Talking is a highly complicated motor and conceptual activity. To form words and sentences, children need to organize sounds and words into sequences and then coordinate the movements of their mouth (or hands in the case of sign language) to express their ideas. Children with language disorders have difficulty with many parts of this process. Language disorders affect more children than autism spectrum disorders, and Goffman said these children — who have poorer academic and social outcomes than their peers — are often under the radar.

Researchers and clinicians do not clearly understand why these children have difficulties, or how to best help them.

Goffman has spent more than two decades studying this intersection of motor and language development in children.
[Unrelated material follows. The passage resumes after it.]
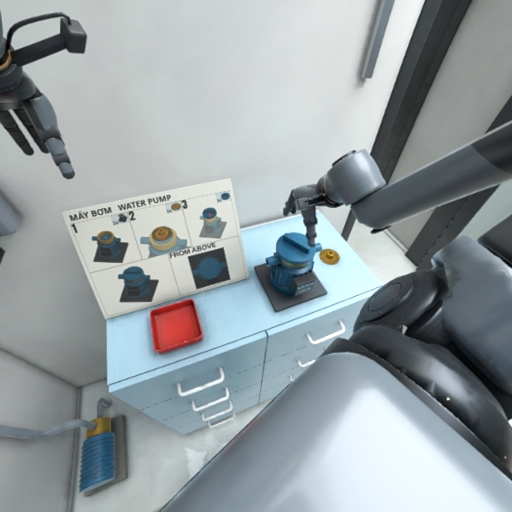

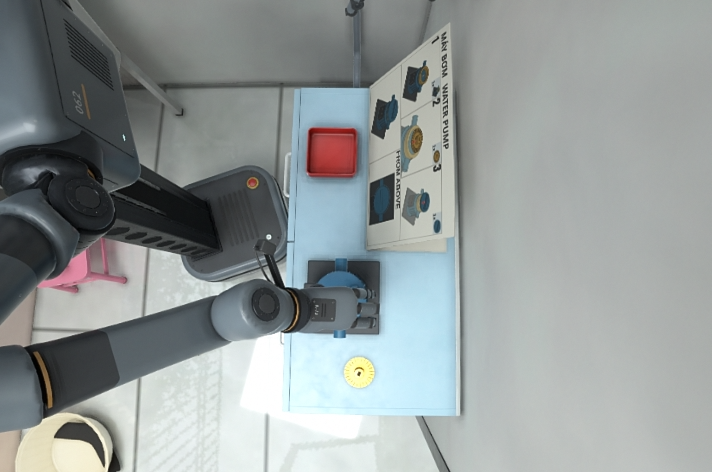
“All forms of language production — including speaking, gesturing and writing — are complicated motor activities,” said Goffman, who studies speech and language as action. “We are interested in how complex and sequentially organized movements develop in young language learners and, more critically, what can go awry in children with speech and language disorders. We have found that difficulties in sequential learning may be a critical factor that explains some of the challenges children with language disorders have in understanding and expressing language.”
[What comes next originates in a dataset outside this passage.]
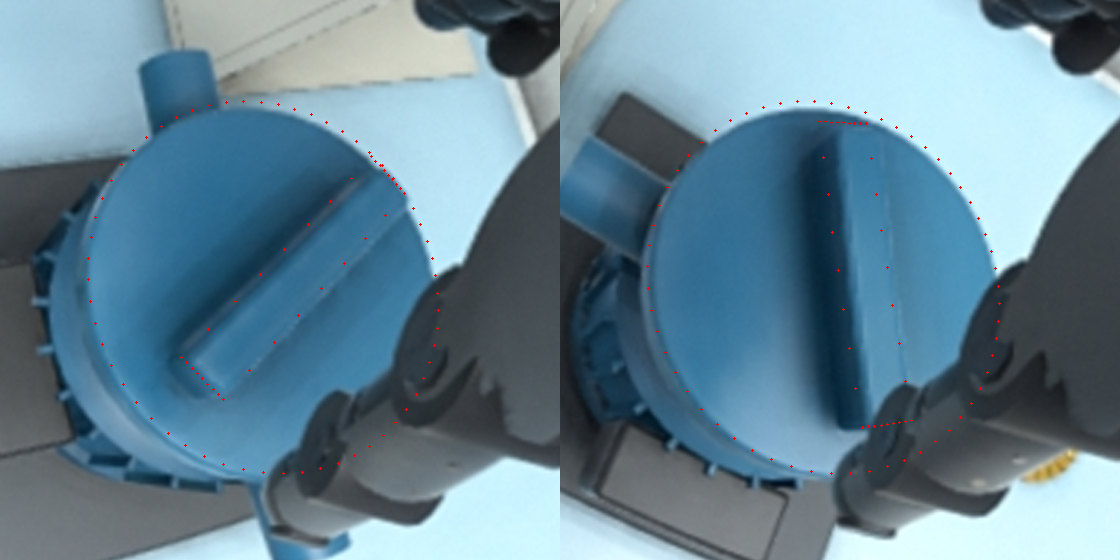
Goffman received her bachelor’s, master’s and doctoral degrees at Purdue University. After earning her clinical masters in speech language pathology, Goffman worked in Chicago with infants, toddlers and their families at an interdisciplinary early intervention center. “It gave me the opportunity to look at a child and a family from many perspectives,” she said. Through this experience, she developed ideas about the field, gaps in the literature and frustrations of interdisciplinary clinical practice without a research base.
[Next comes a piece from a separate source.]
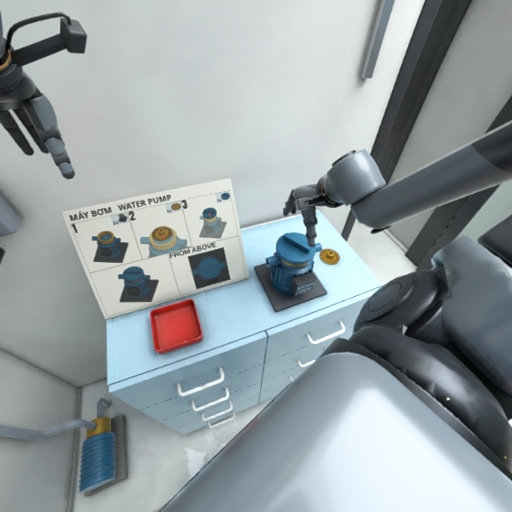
Following her time working as a clinician, and having noted some problems she wanted to understand, Goffman returned to school for her PhD to study the interface between motor and language development. She was mentored by a language researcher and a speech physiologist, and learned both linguistic and physiologic methodologies to studying early speech and language development. This focus set Goffman on the trajectory she continues today, linking motor and language to development and disorders.

After she earned her PhD in speech, language, and hearing sciences, Goffman joined the faculty at Purdue where she worked for 21 years. Goffman joined UT Dallas this January.

“There were some special things that drew me to this program. UT Dallas and the Callier Center for Communication Disorders have outstanding researchers and clinicians in the two domains that I specialize in, which are child language disorders and speech motor control. Callier is an extraordinary environment to conduct clinically motivated research in speech and language disorders” she said.

Goffman also noted the clinical programs at the Callier Center are large and very engaged in research.

“Having the clinical programs aligned with the research has amazing potential to dramatically change how we are assessing and, more importantly, how we are treating children with language learning disorders. It was this combination that brought me here to the Callier Center,” she said.

Starting in the fall semester, Goffman will teach a graduate course on early speech motor and feeding development, and an assessment and intervention course in the area of language disorders, among other topics. She is a fellow of the American Speech, Language and Hearing Association and serves as a grant reviewer and chair for the National Institutes of Health. In addition, she has been a journal editor and twice has received the editor’s award from the Journal of Speech, Language, and Hearing Research.